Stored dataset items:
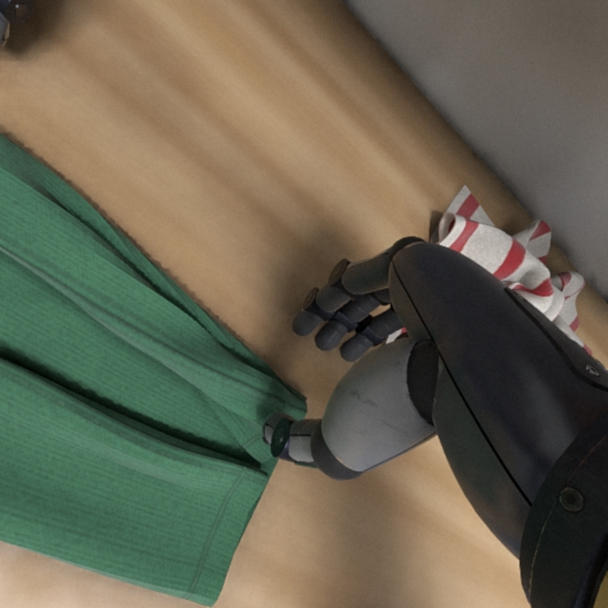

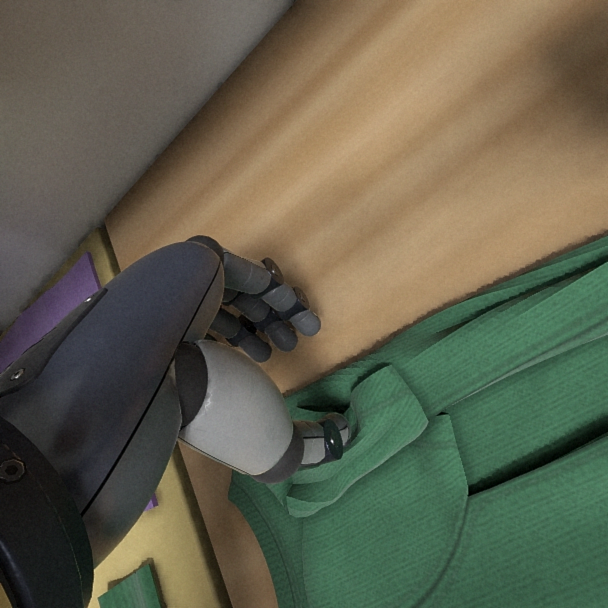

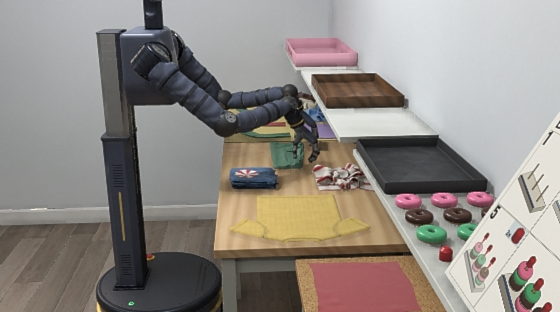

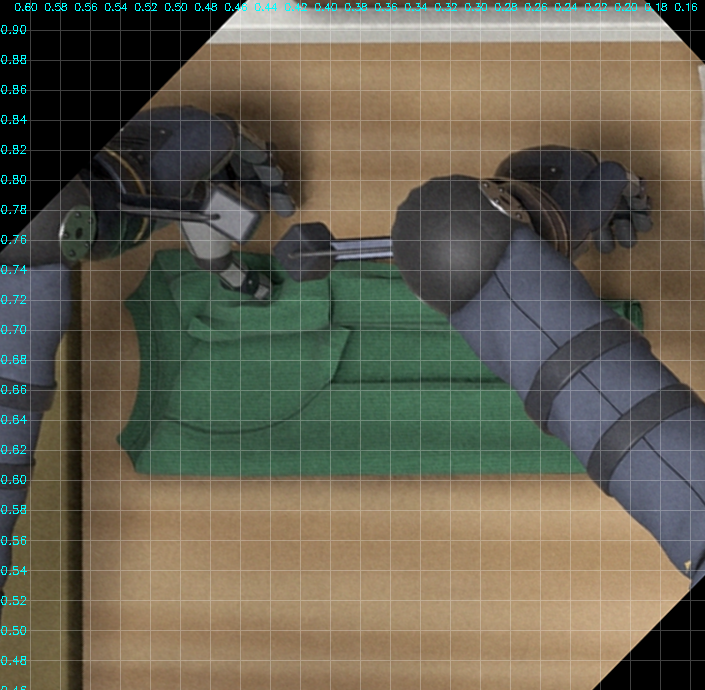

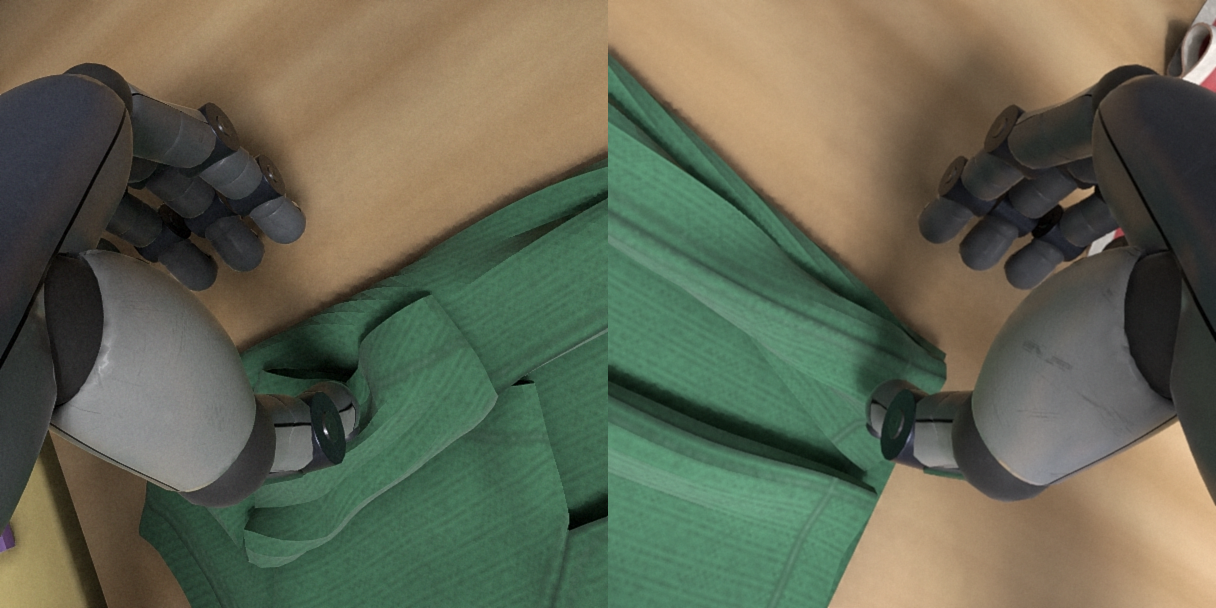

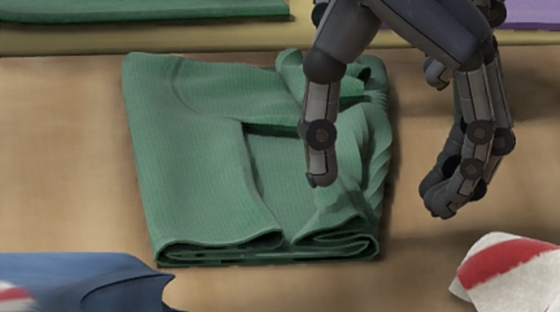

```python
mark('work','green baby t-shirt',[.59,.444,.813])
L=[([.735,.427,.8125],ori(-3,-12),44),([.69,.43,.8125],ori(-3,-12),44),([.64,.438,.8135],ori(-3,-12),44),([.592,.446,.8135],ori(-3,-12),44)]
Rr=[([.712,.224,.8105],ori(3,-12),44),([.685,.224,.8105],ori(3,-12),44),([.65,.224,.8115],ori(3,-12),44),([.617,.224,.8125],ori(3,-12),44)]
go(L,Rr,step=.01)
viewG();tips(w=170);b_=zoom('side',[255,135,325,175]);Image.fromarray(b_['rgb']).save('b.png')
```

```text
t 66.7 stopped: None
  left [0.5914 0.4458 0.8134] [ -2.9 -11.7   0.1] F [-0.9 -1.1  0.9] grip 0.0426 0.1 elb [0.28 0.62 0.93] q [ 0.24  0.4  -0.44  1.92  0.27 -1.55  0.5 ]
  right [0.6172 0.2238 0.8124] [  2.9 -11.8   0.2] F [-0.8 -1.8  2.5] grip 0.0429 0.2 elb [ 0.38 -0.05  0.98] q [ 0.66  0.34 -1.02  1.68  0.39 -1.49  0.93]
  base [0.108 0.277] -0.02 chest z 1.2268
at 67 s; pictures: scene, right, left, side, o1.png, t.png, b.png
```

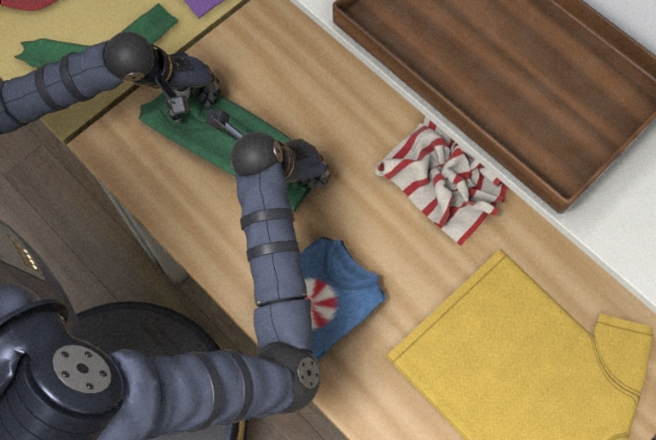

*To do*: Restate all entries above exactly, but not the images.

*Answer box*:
```python
mark('work','green baby t-shirt',[.59,.444,.813])
L=[([.735,.427,.8125],ori(-3,-12),44),([.69,.43,.8125],ori(-3,-12),44),([.64,.438,.8135],ori(-3,-12),44),([.592,.446,.8135],ori(-3,-12),44)]
Rr=[([.712,.224,.8105],ori(3,-12),44),([.685,.224,.8105],ori(3,-12),44),([.65,.224,.8115],ori(3,-12),44),([.617,.224,.8125],ori(3,-12),44)]
go(L,Rr,step=.01)
viewG();tips(w=170);b_=zoom('side',[255,135,325,175]);Image.fromarray(b_['rgb']).save('b.png')
```

```text
t 66.7 stopped: None
  left [0.5914 0.4458 0.8134] [ -2.9 -11.7   0.1] F [-0.9 -1.1  0.9] grip 0.0426 0.1 elb [0.28 0.62 0.93] q [ 0.24  0.4  -0.44  1.92  0.27 -1.55  0.5 ]
  right [0.6172 0.2238 0.8124] [  2.9 -11.8   0.2] F [-0.8 -1.8  2.5] grip 0.0429 0.2 elb [ 0.38 -0.05  0.98] q [ 0.66  0.34 -1.02  1.68  0.39 -1.49  0.93]
  base [0.108 0.277] -0.02 chest z 1.2268
at 67 s; pictures: scene, right, left, side, o1.png, t.png, b.png
```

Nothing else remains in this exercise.